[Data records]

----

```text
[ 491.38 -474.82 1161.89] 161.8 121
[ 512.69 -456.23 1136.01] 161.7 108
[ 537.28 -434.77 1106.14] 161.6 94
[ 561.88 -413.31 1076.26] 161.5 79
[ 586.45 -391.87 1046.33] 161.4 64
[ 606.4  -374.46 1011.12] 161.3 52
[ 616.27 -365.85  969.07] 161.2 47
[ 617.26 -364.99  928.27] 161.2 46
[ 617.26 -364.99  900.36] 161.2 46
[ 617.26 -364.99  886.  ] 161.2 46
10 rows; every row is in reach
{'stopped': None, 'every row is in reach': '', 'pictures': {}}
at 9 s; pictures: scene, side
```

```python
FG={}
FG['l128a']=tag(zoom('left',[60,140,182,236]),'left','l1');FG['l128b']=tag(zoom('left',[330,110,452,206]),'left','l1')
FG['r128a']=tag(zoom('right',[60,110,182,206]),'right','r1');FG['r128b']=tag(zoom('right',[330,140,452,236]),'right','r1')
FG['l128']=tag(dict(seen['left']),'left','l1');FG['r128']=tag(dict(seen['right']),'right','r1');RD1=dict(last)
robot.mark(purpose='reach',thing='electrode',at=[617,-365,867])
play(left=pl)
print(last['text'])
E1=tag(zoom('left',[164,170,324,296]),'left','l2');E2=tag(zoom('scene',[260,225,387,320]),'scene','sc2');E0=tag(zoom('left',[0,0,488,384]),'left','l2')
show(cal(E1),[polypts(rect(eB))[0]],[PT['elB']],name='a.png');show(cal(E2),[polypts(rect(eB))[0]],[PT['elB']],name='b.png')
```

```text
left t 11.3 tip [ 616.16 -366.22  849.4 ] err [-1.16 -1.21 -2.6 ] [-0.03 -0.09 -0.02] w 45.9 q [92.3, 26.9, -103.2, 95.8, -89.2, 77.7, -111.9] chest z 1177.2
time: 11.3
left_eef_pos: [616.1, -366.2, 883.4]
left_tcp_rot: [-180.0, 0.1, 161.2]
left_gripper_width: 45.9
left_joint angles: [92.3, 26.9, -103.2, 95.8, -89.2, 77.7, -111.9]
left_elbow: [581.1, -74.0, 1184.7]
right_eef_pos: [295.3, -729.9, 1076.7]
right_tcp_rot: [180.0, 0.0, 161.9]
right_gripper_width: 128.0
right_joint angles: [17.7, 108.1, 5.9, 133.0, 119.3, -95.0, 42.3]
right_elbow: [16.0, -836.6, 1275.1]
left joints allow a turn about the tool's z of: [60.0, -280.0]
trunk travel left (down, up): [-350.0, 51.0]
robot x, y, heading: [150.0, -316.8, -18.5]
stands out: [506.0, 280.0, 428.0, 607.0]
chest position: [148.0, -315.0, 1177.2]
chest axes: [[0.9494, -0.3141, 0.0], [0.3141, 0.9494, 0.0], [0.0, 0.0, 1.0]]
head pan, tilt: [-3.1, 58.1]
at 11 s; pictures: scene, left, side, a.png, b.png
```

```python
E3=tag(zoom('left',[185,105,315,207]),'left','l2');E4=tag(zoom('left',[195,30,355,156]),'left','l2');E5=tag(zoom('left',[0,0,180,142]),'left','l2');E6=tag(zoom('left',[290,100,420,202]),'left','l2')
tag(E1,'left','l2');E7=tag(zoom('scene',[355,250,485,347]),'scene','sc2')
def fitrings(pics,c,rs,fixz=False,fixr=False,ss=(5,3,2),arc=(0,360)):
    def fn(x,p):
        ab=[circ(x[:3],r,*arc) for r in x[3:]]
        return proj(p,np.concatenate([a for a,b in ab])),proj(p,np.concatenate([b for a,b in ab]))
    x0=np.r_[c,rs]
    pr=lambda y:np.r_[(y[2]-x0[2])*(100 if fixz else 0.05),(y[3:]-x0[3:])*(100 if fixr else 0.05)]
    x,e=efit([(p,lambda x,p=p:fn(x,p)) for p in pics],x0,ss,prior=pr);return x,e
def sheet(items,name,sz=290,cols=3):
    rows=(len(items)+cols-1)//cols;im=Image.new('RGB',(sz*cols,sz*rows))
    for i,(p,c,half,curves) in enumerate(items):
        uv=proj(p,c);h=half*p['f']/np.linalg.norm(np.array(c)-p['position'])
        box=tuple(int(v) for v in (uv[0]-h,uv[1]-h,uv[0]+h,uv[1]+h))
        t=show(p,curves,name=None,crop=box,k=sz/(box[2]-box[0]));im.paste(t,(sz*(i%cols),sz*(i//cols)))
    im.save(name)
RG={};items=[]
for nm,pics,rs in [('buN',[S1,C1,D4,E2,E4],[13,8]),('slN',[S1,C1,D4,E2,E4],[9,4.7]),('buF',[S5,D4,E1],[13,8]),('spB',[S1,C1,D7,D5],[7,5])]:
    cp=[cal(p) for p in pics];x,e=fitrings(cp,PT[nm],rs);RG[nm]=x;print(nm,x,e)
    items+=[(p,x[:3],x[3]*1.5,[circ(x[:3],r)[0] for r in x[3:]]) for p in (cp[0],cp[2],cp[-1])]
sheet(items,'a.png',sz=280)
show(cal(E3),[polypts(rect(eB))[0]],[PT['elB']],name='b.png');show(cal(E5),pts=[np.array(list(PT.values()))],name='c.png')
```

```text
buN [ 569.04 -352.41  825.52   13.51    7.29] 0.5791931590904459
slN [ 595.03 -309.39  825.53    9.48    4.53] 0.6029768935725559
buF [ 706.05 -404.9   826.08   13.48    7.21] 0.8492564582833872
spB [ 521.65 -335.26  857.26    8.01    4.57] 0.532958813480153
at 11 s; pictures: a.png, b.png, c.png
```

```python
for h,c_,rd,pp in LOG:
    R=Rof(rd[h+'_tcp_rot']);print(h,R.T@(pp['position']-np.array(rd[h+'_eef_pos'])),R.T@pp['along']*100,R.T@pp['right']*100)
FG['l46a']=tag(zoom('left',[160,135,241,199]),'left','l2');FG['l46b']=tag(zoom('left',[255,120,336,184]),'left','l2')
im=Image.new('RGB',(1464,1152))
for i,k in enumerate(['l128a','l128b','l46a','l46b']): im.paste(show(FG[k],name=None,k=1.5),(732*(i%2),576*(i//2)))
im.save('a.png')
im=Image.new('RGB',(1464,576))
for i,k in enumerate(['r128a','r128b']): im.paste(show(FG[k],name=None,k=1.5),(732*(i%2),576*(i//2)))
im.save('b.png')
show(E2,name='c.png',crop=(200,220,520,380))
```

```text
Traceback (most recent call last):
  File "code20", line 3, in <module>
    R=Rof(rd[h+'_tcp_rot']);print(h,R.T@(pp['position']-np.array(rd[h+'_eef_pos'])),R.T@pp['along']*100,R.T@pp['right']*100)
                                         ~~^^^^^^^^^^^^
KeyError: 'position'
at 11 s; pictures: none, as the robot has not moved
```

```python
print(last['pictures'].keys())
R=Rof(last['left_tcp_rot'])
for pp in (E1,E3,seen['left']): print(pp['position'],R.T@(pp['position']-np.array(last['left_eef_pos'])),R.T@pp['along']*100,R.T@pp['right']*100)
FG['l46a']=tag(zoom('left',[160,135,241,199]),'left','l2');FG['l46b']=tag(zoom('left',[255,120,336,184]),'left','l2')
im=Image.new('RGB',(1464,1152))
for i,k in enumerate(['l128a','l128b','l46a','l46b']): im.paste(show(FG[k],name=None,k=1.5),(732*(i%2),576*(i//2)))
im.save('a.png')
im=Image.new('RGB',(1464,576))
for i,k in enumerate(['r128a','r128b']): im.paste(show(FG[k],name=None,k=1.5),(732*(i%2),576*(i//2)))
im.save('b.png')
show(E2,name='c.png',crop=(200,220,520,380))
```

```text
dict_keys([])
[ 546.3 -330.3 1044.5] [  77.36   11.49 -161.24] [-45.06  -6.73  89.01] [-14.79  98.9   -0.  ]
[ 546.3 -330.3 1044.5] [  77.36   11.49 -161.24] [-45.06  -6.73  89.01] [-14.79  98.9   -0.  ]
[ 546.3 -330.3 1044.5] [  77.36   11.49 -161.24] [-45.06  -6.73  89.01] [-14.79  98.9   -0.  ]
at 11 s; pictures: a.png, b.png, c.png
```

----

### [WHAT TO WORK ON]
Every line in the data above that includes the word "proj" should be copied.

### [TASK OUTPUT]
        return proj(p,np.concatenate([a for a,b in ab])),proj(p,np.concatenate([b for a,b in ab]))
        uv=proj(p,c);h=half*p['f']/np.linalg.norm(np.array(c)-p['position'])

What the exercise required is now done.